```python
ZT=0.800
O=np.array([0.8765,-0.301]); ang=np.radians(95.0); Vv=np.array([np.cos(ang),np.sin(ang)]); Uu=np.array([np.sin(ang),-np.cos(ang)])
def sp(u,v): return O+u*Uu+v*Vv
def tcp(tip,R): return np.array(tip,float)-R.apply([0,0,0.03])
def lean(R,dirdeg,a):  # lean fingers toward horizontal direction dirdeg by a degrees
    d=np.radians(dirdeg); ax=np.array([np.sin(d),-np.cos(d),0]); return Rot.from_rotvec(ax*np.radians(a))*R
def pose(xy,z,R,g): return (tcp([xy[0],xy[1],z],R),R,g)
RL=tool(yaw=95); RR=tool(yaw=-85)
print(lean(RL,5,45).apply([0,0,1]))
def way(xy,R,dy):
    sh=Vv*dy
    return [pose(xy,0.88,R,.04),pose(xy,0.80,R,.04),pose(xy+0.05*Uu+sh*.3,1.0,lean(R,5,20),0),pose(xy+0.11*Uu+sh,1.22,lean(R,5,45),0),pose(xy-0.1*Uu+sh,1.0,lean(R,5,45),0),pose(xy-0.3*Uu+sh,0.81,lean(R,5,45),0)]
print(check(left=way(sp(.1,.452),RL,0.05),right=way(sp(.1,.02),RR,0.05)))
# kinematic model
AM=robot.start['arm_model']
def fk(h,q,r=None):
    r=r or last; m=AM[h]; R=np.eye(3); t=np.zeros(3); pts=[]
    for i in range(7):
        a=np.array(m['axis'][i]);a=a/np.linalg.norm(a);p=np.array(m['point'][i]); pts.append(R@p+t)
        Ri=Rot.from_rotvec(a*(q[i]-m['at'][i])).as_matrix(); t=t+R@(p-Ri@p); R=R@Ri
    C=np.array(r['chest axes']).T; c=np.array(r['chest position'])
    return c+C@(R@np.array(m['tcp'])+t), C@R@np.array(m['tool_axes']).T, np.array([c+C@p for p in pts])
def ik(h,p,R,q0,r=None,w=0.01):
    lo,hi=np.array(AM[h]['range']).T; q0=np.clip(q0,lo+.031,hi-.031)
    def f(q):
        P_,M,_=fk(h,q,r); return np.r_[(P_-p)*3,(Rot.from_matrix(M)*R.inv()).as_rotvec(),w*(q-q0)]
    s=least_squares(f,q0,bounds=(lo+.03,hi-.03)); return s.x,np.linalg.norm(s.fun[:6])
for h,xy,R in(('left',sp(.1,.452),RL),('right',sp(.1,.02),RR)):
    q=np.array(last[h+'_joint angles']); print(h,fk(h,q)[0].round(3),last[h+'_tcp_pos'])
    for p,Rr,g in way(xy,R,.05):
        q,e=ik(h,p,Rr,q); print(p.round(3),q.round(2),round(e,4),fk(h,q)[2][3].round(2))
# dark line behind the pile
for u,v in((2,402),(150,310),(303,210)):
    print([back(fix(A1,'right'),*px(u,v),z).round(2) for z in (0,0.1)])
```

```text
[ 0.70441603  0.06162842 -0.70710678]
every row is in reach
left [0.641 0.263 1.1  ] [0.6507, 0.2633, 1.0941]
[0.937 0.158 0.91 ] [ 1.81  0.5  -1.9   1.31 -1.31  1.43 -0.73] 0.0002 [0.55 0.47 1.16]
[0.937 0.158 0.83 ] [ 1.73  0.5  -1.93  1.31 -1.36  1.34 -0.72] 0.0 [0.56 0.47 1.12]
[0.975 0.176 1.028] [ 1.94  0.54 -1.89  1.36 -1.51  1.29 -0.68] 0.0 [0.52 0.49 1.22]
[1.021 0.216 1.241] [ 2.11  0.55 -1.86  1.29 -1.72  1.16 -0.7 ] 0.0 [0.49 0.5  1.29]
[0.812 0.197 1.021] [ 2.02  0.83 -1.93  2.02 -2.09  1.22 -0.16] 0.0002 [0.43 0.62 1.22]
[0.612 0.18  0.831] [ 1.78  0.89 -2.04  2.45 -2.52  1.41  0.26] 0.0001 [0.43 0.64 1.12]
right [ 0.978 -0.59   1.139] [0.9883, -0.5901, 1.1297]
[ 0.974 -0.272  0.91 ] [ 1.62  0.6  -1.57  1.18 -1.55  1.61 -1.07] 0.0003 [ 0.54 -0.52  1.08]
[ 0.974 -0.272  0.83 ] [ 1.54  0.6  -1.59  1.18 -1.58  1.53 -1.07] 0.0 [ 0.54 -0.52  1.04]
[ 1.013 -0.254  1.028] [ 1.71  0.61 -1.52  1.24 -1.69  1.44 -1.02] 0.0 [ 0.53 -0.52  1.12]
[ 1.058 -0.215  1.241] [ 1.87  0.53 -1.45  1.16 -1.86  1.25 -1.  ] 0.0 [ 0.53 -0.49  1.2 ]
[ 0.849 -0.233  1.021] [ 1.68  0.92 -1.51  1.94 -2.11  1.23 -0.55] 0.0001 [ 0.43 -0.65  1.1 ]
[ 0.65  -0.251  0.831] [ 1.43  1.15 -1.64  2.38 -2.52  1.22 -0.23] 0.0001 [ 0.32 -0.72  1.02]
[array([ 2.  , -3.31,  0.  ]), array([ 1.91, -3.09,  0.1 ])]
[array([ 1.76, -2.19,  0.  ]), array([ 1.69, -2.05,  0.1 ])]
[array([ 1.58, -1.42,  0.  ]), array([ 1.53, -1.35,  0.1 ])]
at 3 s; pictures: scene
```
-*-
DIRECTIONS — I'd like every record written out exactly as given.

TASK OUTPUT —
```python
ZT=0.800
O=np.array([0.8765,-0.301]); ang=np.radians(95.0); Vv=np.array([np.cos(ang),np.sin(ang)]); Uu=np.array([np.sin(ang),-np.cos(ang)])
def sp(u,v): return O+u*Uu+v*Vv
def tcp(tip,R): return np.array(tip,float)-R.apply([0,0,0.03])
def lean(R,dirdeg,a):  # lean fingers toward horizontal direction dirdeg by a degrees
    d=np.radians(dirdeg); ax=np.array([np.sin(d),-np.cos(d),0]); return Rot.from_rotvec(ax*np.radians(a))*R
def pose(xy,z,R,g): return (tcp([xy[0],xy[1],z],R),R,g)
RL=tool(yaw=95); RR=tool(yaw=-85)
print(lean(RL,5,45).apply([0,0,1]))
def way(xy,R,dy):
    sh=Vv*dy
    return [pose(xy,0.88,R,.04),pose(xy,0.80,R,.04),pose(xy+0.05*Uu+sh*.3,1.0,lean(R,5,20),0),pose(xy+0.11*Uu+sh,1.22,lean(R,5,45),0),pose(xy-0.1*Uu+sh,1.0,lean(R,5,45),0),pose(xy-0.3*Uu+sh,0.81,lean(R,5,45),0)]
print(check(left=way(sp(.1,.452),RL,0.05),right=way(sp(.1,.02),RR,0.05)))
# kinematic model
AM=robot.start['arm_model']
def fk(h,q,r=None):
    r=r or last; m=AM[h]; R=np.eye(3); t=np.zeros(3); pts=[]
    for i in range(7):
        a=np.array(m['axis'][i]);a=a/np.linalg.norm(a);p=np.array(m['point'][i]); pts.append(R@p+t)
        Ri=Rot.from_rotvec(a*(q[i]-m['at'][i])).as_matrix(); t=t+R@(p-Ri@p); R=R@Ri
    C=np.array(r['chest axes']).T; c=np.array(r['chest position'])
    return c+C@(R@np.array(m['tcp'])+t), C@R@np.array(m['tool_axes']).T, np.array([c+C@p for p in pts])
def ik(h,p,R,q0,r=None,w=0.01):
    lo,hi=np.array(AM[h]['range']).T; q0=np.clip(q0,lo+.031,hi-.031)
    def f(q):
        P_,M,_=fk(h,q,r); return np.r_[(P_-p)*3,(Rot.from_matrix(M)*R.inv()).as_rotvec(),w*(q-q0)]
    s=least_squares(f,q0,bounds=(lo+.03,hi-.03)); return s.x,np.linalg.norm(s.fun[:6])
for h,xy,R in(('left',sp(.1,.452),RL),('right',sp(.1,.02),RR)):
    q=np.array(last[h+'_joint angles']); print(h,fk(h,q)[0].round(3),last[h+'_tcp_pos'])
    for p,Rr,g in way(xy,R,.05):
        q,e=ik(h,p,Rr,q); print(p.round(3),q.round(2),round(e,4),fk(h,q)[2][3].round(2))
# dark line behind the pile
for u,v in((2,402),(150,310),(303,210)):
    print([back(fix(A1,'right'),*px(u,v),z).round(2) for z in (0,0.1)])
```

```text
[ 0.70441603  0.06162842 -0.70710678]
every row is in reach
left [0.641 0.263 1.1  ] [0.6507, 0.2633, 1.0941]
[0.937 0.158 0.91 ] [ 1.81  0.5  -1.9   1.31 -1.31  1.43 -0.73] 0.0002 [0.55 0.47 1.16]
[0.937 0.158 0.83 ] [ 1.73  0.5  -1.93  1.31 -1.36  1.34 -0.72] 0.0 [0.56 0.47 1.12]
[0.975 0.176 1.028] [ 1.94  0.54 -1.89  1.36 -1.51  1.29 -0.68] 0.0 [0.52 0.49 1.22]
[1.021 0.216 1.241] [ 2.11  0.55 -1.86  1.29 -1.72  1.16 -0.7 ] 0.0 [0.49 0.5  1.29]
[0.812 0.197 1.021] [ 2.02  0.83 -1.93  2.02 -2.09  1.22 -0.16] 0.0002 [0.43 0.62 1.22]
[0.612 0.18  0.831] [ 1.78  0.89 -2.04  2.45 -2.52  1.41  0.26] 0.0001 [0.43 0.64 1.12]
right [ 0.978 -0.59   1.139] [0.9883, -0.5901, 1.1297]
[ 0.974 -0.272  0.91 ] [ 1.62  0.6  -1.57  1.18 -1.55  1.61 -1.07] 0.0003 [ 0.54 -0.52  1.08]
[ 0.974 -0.272  0.83 ] [ 1.54  0.6  -1.59  1.18 -1.58  1.53 -1.07] 0.0 [ 0.54 -0.52  1.04]
[ 1.013 -0.254  1.028] [ 1.71  0.61 -1.52  1.24 -1.69  1.44 -1.02] 0.0 [ 0.53 -0.52  1.12]
[ 1.058 -0.215  1.241] [ 1.87  0.53 -1.45  1.16 -1.86  1.25 -1.  ] 0.0 [ 0.53 -0.49  1.2 ]
[ 0.849 -0.233  1.021] [ 1.68  0.92 -1.51  1.94 -2.11  1.23 -0.55] 0.0001 [ 0.43 -0.65  1.1 ]
[ 0.65  -0.251  0.831] [ 1.43  1.15 -1.64  2.38 -2.52  1.22 -0.23] 0.0001 [ 0.32 -0.72  1.02]
[array([ 2.  , -3.31,  0.  ]), array([ 1.91, -3.09,  0.1 ])]
[array([ 1.76, -2.19,  0.  ]), array([ 1.69, -2.05,  0.1 ])]
[array([ 1.58, -1.42,  0.  ]), array([ 1.53, -1.35,  0.1 ])]
at 3 s; pictures: scene
```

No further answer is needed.